Hinz, C, Gwenzi, W, McGrath, G, Veneklaas, E & Scanlan, C 2009, 'Soil-vegetation feedbacks as a driver for early ecosystems development in the context of mine site rehabilitation', in AB Fourie & M Tibbett (eds), Mine Closure 2009: Proceedings of the Fourth International Conference on Mine Closure, Australian Centre for Geomechanics, Perth, pp. 431-438, https://doi.org/10.36487/ACG_repo/908_32
(https://papers.acg.uwa.edu.au/p/908_32_Hinz/)

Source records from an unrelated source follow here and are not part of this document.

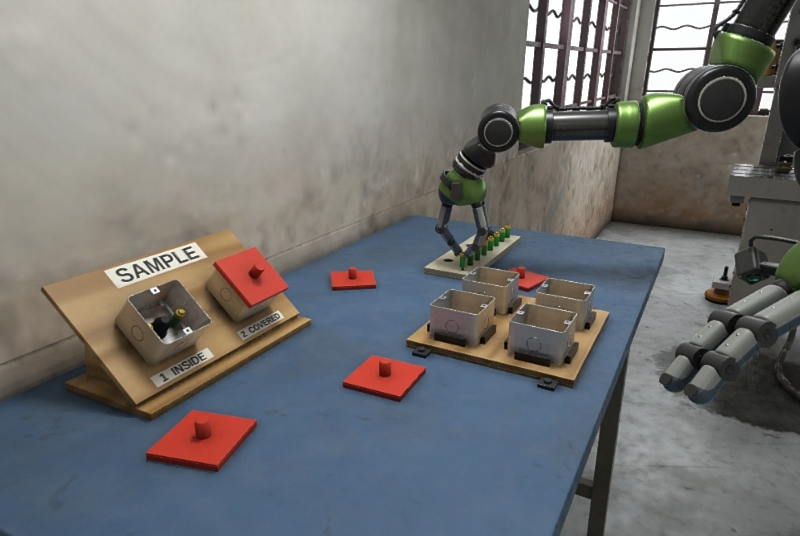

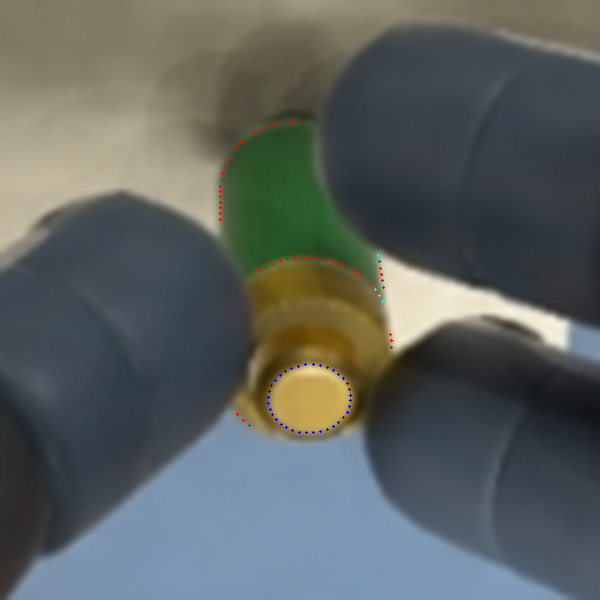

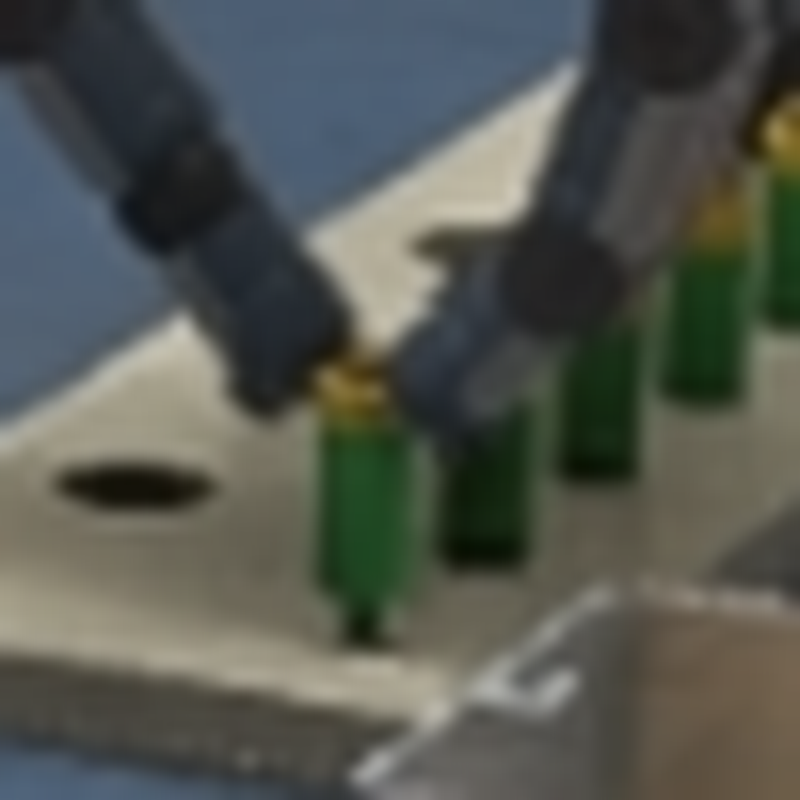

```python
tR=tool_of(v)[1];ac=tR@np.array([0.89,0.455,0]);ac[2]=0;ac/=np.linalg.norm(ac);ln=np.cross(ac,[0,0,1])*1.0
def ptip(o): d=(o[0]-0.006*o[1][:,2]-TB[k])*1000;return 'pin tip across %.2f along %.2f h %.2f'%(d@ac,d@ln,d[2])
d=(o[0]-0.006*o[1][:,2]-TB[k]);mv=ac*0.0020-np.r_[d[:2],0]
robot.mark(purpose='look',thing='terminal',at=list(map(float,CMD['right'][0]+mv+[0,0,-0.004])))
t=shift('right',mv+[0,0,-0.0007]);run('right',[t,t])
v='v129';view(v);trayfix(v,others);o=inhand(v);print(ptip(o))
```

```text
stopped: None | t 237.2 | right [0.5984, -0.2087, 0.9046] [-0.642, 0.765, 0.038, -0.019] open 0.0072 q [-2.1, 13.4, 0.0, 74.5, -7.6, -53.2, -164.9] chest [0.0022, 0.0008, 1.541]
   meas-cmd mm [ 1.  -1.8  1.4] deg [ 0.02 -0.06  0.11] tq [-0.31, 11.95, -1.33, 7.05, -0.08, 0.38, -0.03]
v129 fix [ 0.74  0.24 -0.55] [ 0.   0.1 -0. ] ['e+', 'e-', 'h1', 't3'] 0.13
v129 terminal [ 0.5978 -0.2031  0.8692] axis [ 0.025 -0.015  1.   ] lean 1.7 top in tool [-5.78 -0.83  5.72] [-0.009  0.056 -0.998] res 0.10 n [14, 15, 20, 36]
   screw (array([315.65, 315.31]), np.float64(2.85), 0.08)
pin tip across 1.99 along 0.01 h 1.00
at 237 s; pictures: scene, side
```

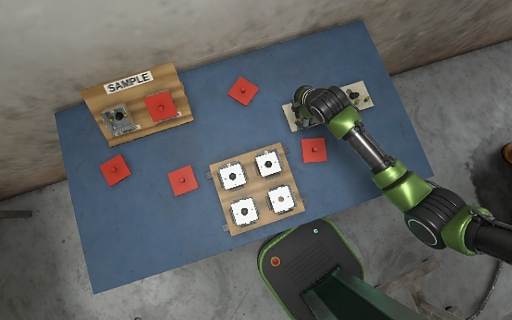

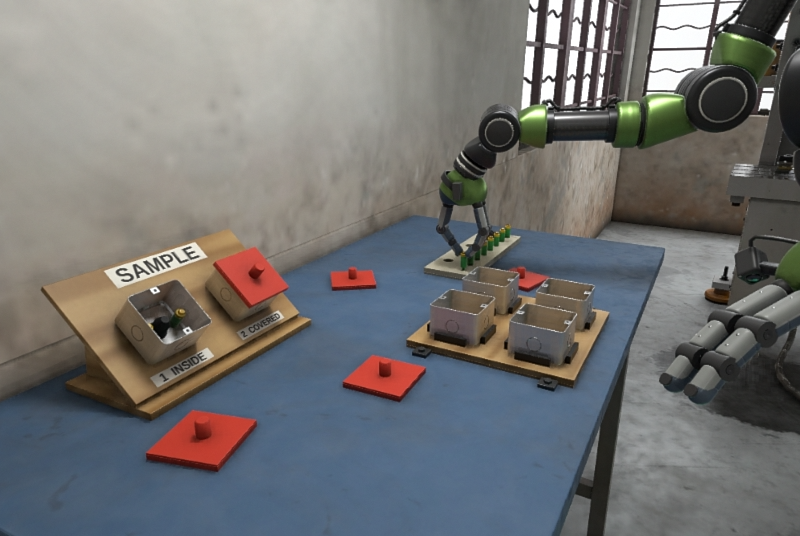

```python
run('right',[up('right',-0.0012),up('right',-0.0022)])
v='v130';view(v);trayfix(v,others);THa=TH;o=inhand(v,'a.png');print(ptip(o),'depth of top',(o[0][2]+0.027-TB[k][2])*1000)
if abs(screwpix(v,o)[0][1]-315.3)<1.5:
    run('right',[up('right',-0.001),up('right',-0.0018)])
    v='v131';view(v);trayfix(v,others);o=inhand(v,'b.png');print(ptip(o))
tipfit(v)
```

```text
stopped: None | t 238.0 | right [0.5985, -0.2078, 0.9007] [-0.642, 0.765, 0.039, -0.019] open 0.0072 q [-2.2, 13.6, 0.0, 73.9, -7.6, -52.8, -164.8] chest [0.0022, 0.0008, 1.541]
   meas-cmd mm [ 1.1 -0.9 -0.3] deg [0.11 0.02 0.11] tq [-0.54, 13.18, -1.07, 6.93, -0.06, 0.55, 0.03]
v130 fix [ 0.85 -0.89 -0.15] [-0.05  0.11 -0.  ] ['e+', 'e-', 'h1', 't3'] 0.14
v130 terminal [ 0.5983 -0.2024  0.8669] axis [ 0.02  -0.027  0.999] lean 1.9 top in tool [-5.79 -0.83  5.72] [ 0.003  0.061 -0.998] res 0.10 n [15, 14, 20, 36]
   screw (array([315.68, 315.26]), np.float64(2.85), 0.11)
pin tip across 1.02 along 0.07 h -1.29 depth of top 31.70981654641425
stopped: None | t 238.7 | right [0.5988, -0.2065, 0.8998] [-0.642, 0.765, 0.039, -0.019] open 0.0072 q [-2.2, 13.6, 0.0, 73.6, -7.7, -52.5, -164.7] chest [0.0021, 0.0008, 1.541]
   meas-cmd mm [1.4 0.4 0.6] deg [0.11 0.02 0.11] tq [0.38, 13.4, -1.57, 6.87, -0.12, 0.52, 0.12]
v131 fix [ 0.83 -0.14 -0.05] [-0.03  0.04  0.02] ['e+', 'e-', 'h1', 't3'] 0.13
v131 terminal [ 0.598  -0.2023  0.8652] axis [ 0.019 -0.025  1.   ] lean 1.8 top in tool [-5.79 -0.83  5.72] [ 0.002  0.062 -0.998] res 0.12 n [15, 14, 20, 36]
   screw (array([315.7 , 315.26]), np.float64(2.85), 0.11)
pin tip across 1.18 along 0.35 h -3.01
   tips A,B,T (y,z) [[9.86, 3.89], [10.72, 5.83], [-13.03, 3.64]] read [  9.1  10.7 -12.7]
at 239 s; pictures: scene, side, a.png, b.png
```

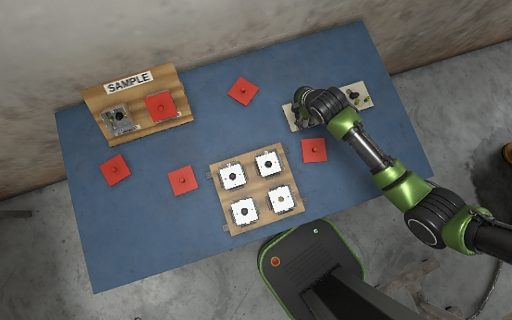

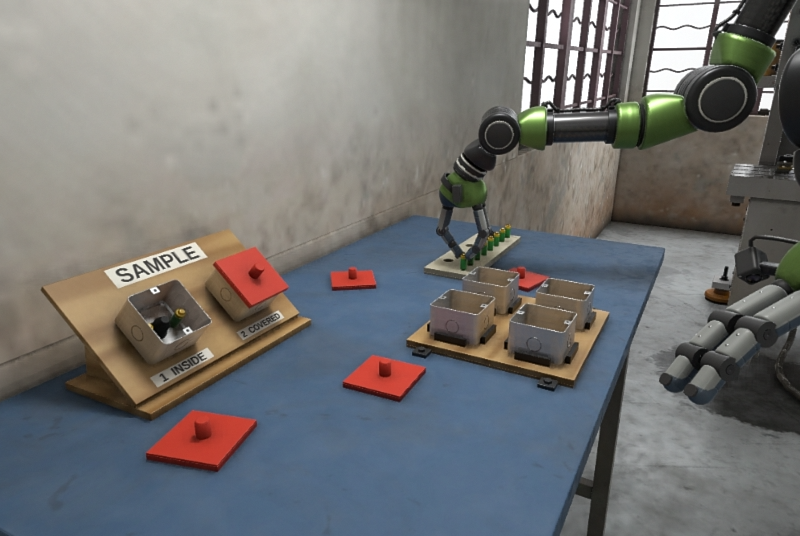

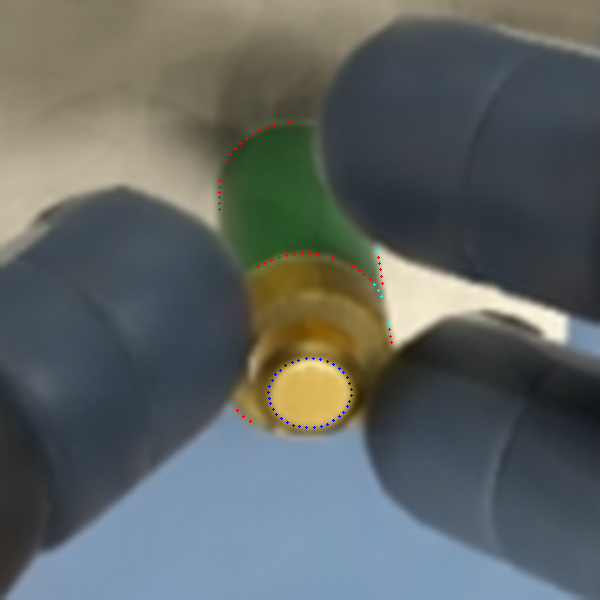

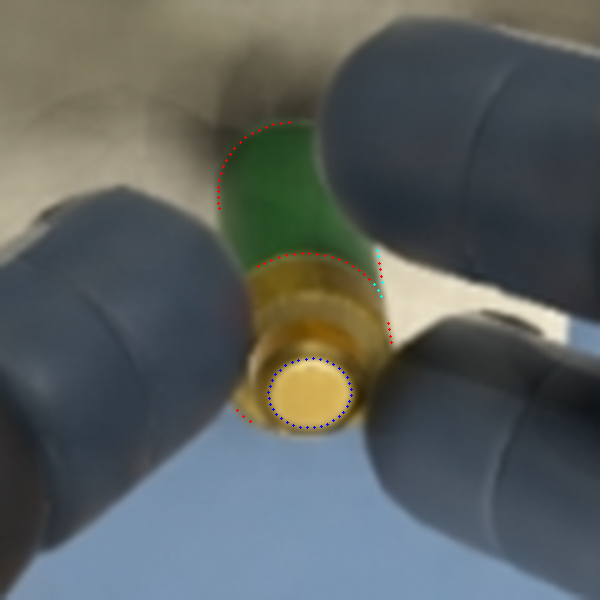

Abstract: Highly disturbed ecosystems may undergo rapid changes due to the interaction between vegetation and soil 
that play a pivotal role for the water balance. This is particular true for water-limited ecosystems for which 
water availability determines biomass. Based on a review of how vegetation growth affects soil hydraulic 
properties, the authors propose a simple conceptual model that captures the feedbacks between soil water 
storage in soil and soil hydraulic behaviour and vegetation biomass. The feedbacks that were considered are 
(i) vegetation biomass and soil water storage, (ii) root growth and infiltration capacity, (iii) vegetation 
biomass and bare soil evaporation, and (iv) root growth and soil water drainage. In water-limited 
environments, these feedbacks are responsible for highly organised vegetation patterns in space and may 
also lead to oscillating behaviour of soil water storage and vegetation biomass in time. Biomass 
overshooting as a result of initially high soil water content is predicted, which is consistent with observations 
made in forested catchments after clearing or during revegetation of mine tailings. Implications of these 
feedbacks for predicting the early development of rehabilitated sites will be discussed.